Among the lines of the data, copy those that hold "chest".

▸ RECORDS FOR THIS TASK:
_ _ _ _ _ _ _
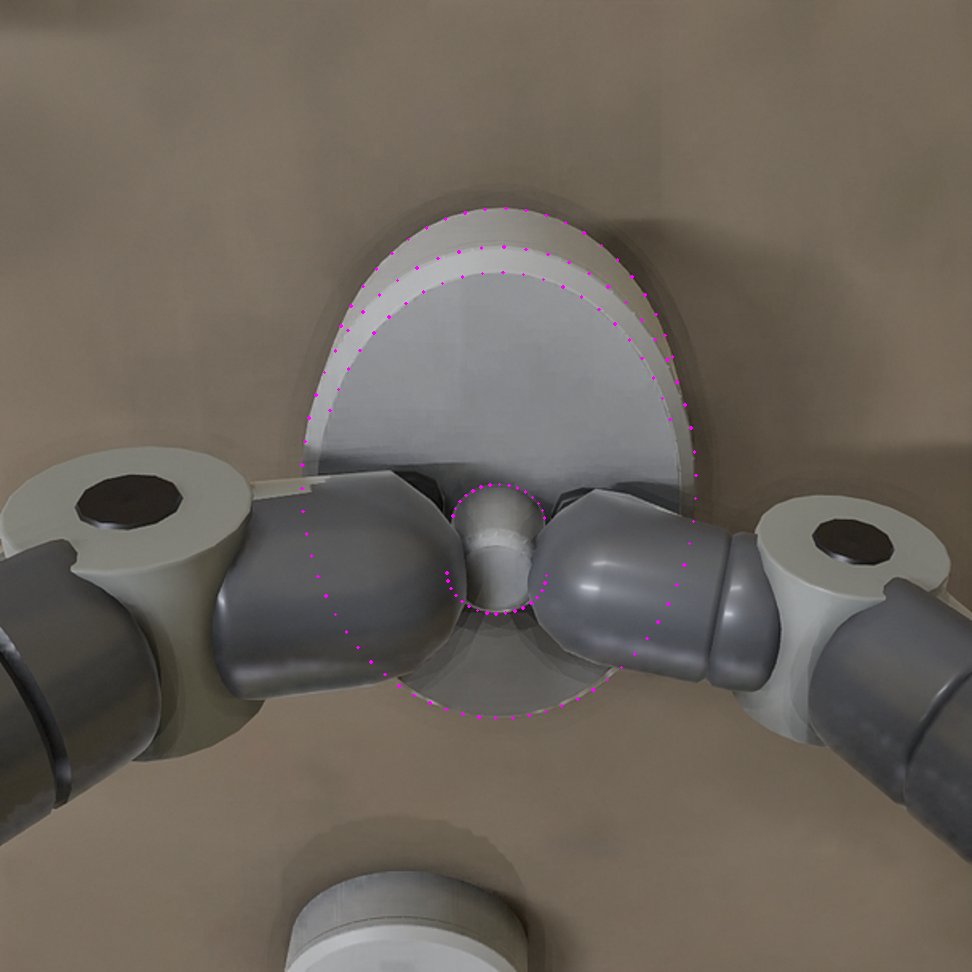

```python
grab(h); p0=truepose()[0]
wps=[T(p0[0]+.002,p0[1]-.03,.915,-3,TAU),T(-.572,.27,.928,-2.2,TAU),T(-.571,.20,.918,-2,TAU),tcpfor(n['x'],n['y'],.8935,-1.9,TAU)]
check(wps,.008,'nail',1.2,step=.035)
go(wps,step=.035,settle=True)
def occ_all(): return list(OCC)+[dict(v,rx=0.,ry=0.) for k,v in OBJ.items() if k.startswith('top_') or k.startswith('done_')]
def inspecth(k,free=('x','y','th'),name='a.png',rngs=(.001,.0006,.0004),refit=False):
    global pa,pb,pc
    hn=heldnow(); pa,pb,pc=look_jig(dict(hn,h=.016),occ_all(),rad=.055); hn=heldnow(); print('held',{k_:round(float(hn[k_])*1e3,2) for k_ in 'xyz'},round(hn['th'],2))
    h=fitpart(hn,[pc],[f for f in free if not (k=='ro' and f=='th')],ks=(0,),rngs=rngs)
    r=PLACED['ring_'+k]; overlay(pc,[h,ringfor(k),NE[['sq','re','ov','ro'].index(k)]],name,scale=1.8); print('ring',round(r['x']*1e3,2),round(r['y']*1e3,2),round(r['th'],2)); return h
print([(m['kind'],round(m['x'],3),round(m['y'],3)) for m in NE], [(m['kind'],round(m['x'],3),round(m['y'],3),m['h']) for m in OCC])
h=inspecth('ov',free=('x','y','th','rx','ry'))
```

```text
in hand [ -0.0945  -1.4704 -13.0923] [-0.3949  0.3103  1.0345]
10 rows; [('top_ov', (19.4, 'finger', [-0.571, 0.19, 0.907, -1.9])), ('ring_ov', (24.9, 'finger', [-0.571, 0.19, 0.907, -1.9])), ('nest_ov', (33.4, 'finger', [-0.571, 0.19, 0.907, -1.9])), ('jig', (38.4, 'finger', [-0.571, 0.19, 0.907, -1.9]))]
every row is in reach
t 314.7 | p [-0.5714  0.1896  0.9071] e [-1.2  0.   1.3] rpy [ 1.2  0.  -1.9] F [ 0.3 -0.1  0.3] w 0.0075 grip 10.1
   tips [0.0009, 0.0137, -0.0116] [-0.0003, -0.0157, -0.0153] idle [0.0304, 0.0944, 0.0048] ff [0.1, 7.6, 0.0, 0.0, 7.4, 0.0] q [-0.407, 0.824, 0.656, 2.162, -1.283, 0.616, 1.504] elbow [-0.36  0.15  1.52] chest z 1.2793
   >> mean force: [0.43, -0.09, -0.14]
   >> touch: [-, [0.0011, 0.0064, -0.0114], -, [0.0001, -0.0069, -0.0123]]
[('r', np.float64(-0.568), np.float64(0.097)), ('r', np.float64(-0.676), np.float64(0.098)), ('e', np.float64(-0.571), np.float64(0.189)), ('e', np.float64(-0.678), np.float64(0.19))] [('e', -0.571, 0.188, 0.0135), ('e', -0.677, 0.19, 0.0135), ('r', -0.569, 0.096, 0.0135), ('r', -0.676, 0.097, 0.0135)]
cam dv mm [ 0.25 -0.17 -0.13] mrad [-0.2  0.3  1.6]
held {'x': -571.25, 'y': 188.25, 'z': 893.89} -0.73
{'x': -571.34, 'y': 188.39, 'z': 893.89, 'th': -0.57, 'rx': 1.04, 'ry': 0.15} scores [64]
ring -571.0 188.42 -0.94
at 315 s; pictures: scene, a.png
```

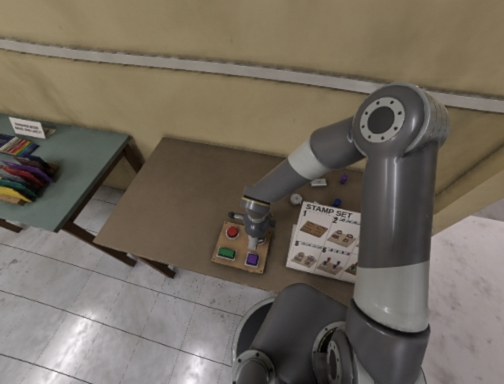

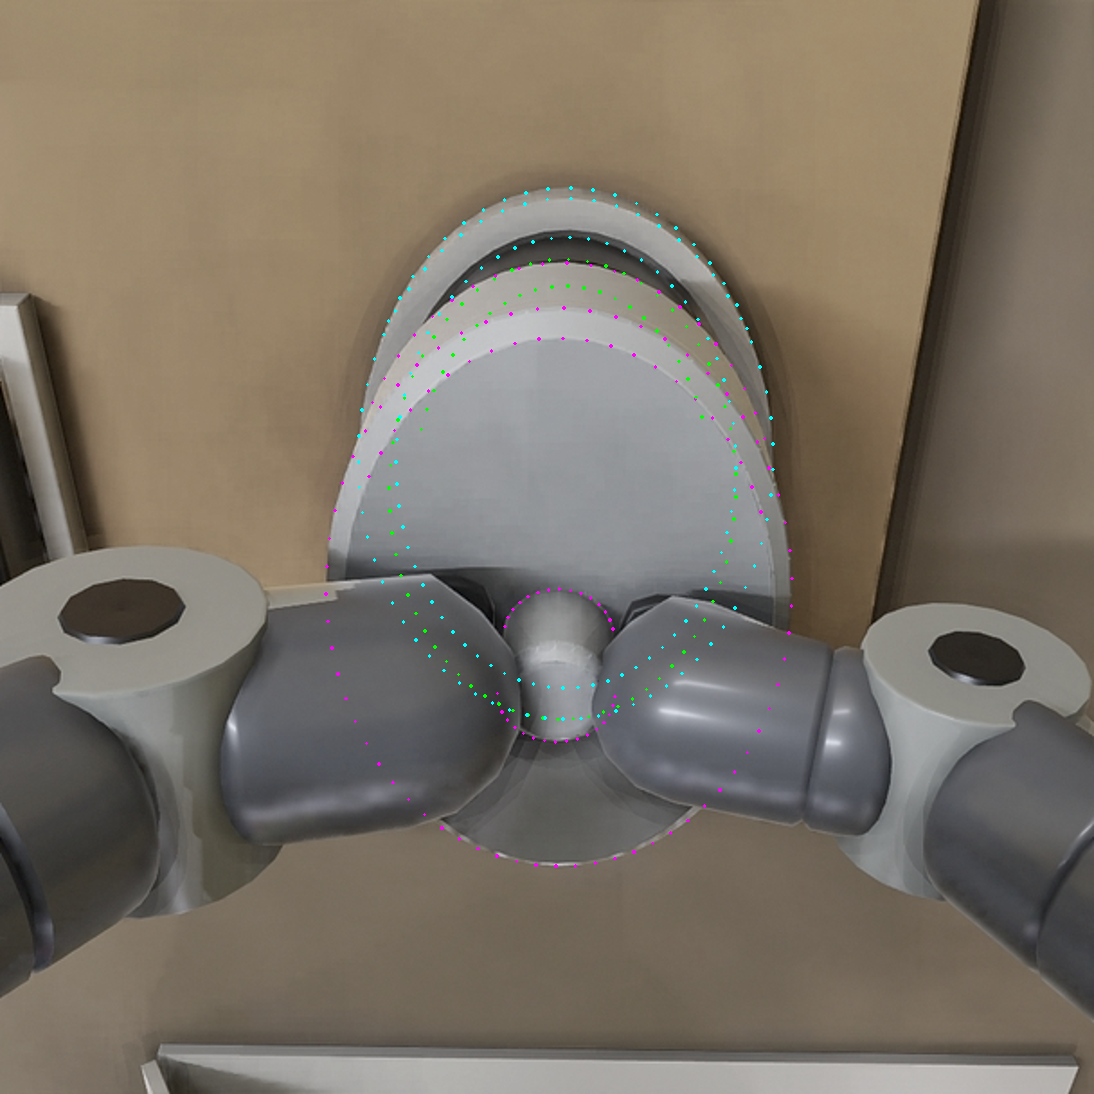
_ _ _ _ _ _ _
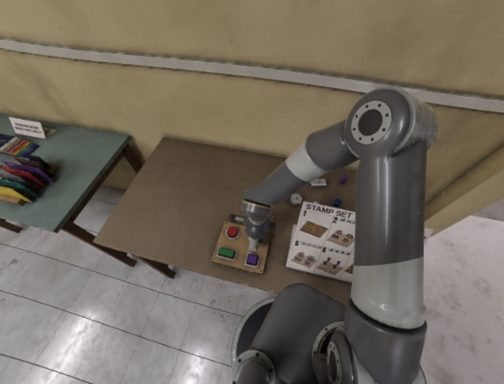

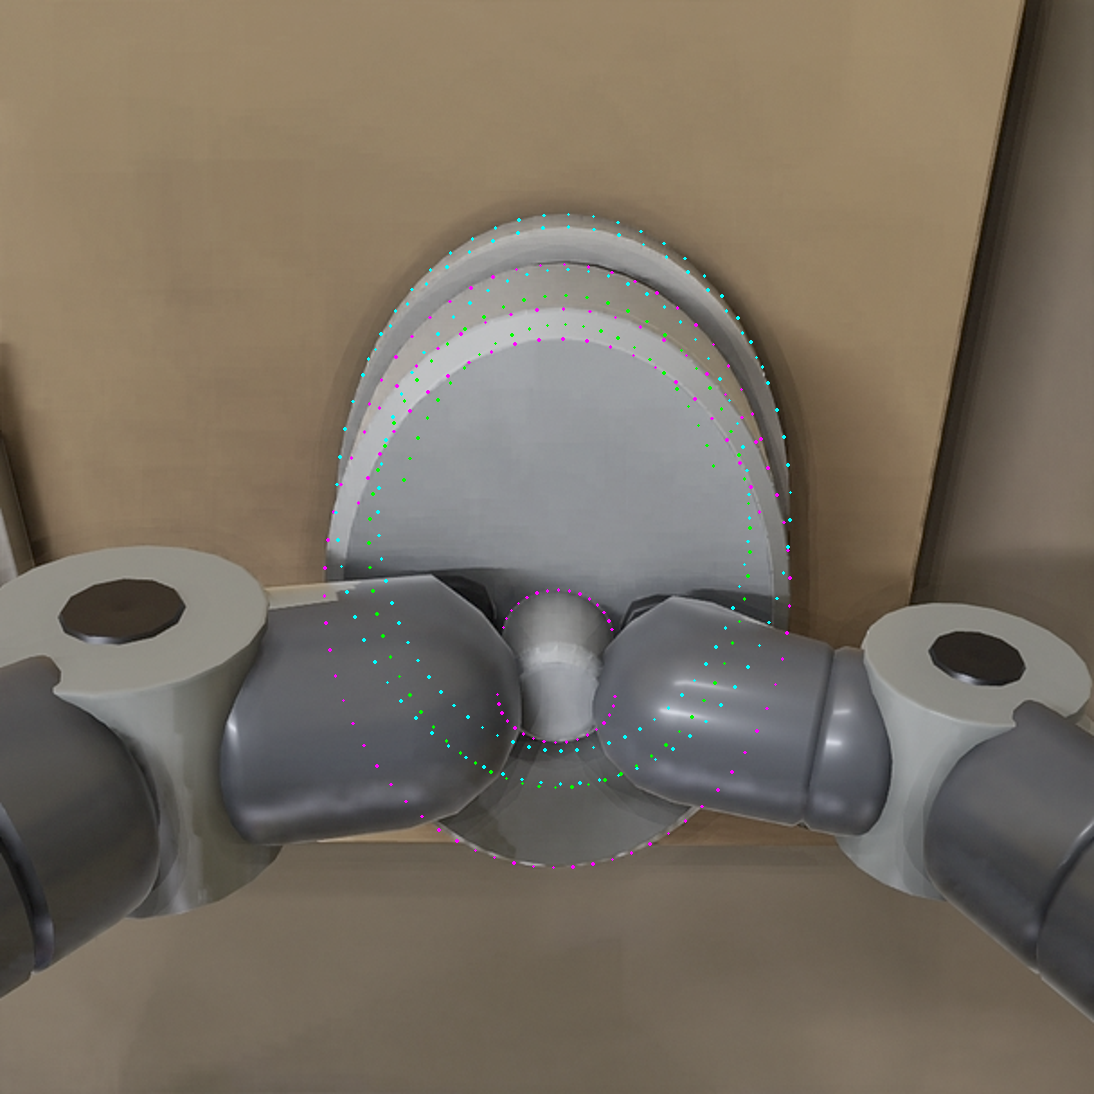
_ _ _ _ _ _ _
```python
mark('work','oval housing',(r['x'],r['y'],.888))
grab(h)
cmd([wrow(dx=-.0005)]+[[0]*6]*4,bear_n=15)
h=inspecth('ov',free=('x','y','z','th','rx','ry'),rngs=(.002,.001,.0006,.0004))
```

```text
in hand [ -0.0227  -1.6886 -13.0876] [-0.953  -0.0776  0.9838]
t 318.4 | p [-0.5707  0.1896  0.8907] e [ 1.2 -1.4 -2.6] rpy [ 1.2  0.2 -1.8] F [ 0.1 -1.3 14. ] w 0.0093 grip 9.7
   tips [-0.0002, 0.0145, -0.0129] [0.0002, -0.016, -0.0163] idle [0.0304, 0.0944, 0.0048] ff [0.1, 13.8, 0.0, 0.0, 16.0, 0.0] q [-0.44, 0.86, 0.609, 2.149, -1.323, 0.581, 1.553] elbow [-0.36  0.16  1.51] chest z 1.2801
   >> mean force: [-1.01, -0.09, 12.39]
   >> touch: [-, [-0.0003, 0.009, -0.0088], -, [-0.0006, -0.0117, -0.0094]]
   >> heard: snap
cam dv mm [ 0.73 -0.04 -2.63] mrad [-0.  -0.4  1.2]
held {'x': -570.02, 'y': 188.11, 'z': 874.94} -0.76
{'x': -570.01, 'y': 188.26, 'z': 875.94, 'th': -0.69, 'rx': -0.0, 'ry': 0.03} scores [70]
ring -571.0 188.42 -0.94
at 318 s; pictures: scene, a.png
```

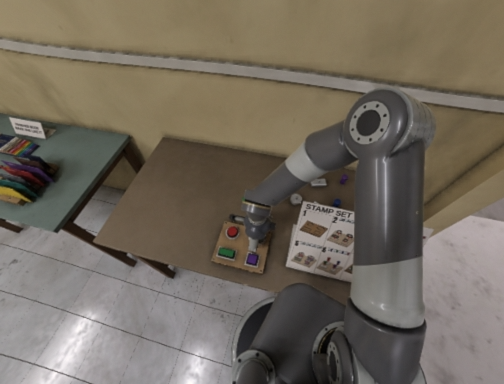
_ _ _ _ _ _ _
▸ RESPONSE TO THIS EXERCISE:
   tips [0.0009, 0.0137, -0.0116] [-0.0003, -0.0157, -0.0153] idle [0.0304, 0.0944, 0.0048] ff [0.1, 7.6, 0.0, 0.0, 7.4, 0.0] q [-0.407, 0.824, 0.656, 2.162, -1.283, 0.616, 1.504] elbow [-0.36  0.15  1.52] chest z 1.2793
   tips [-0.0002, 0.0145, -0.0129] [0.0002, -0.016, -0.0163] idle [0.0304, 0.0944, 0.0048] ff [0.1, 13.8, 0.0, 0.0, 16.0, 0.0] q [-0.44, 0.86, 0.609, 2.149, -1.323, 0.581, 1.553] elbow [-0.36  0.16  1.51] chest z 1.2801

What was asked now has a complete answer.